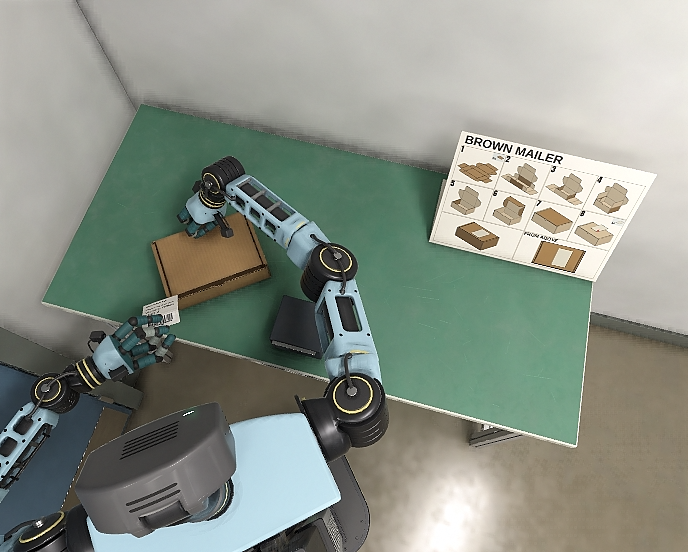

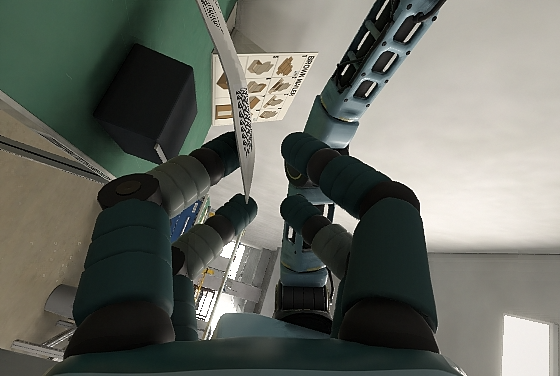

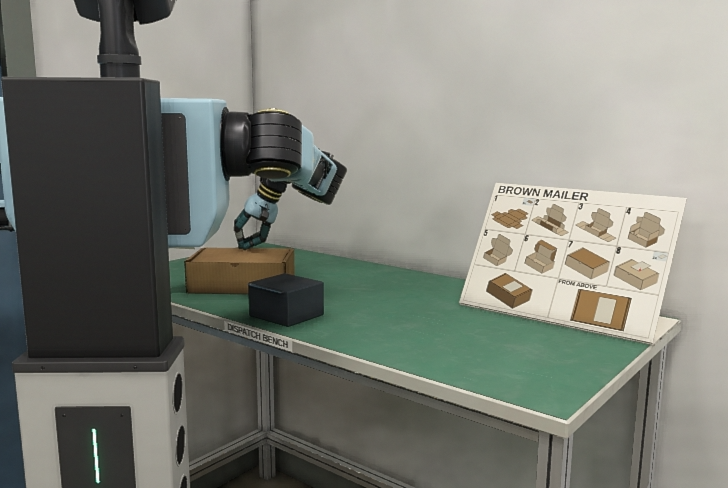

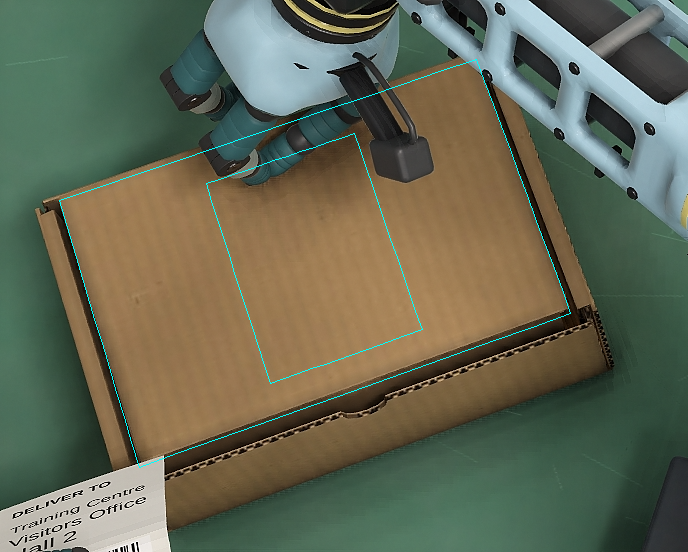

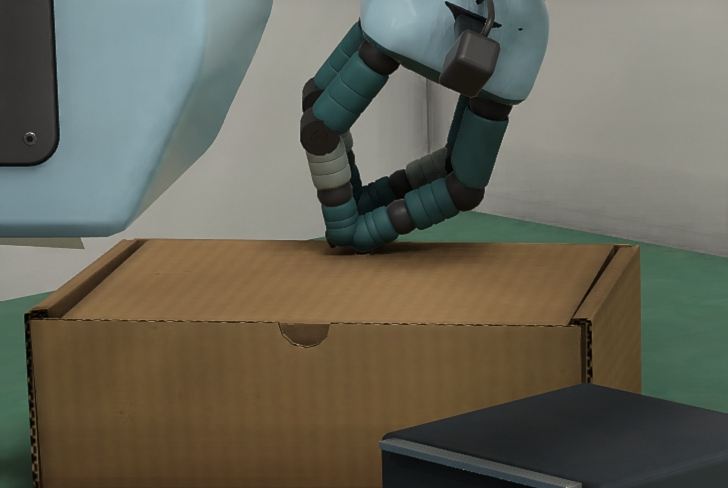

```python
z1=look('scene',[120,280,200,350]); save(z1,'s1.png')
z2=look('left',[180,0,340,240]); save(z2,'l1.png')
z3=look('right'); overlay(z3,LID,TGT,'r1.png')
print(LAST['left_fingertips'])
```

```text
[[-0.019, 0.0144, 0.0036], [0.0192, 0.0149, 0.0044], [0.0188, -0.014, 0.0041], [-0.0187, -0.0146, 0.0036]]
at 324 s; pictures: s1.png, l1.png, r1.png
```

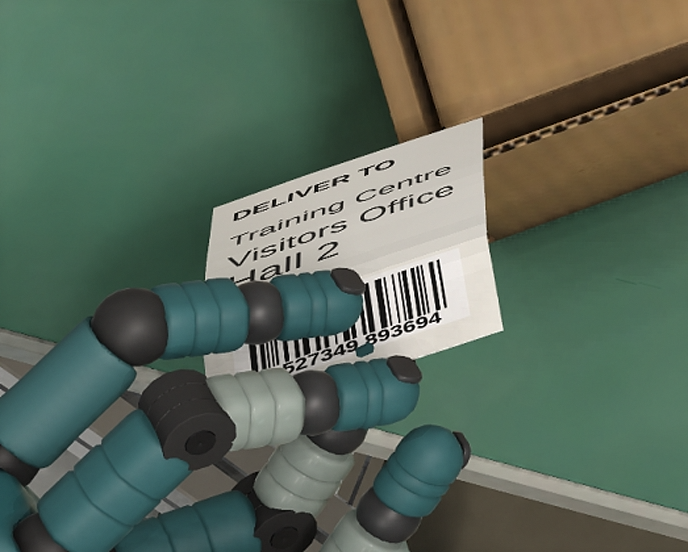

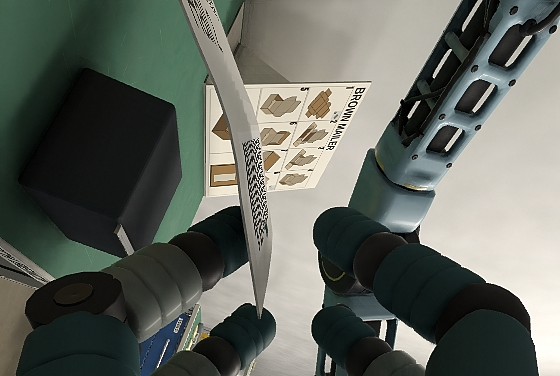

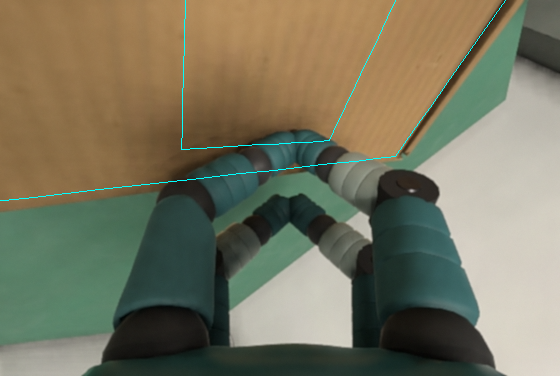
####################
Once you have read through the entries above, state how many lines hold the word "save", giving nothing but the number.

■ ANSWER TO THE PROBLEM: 2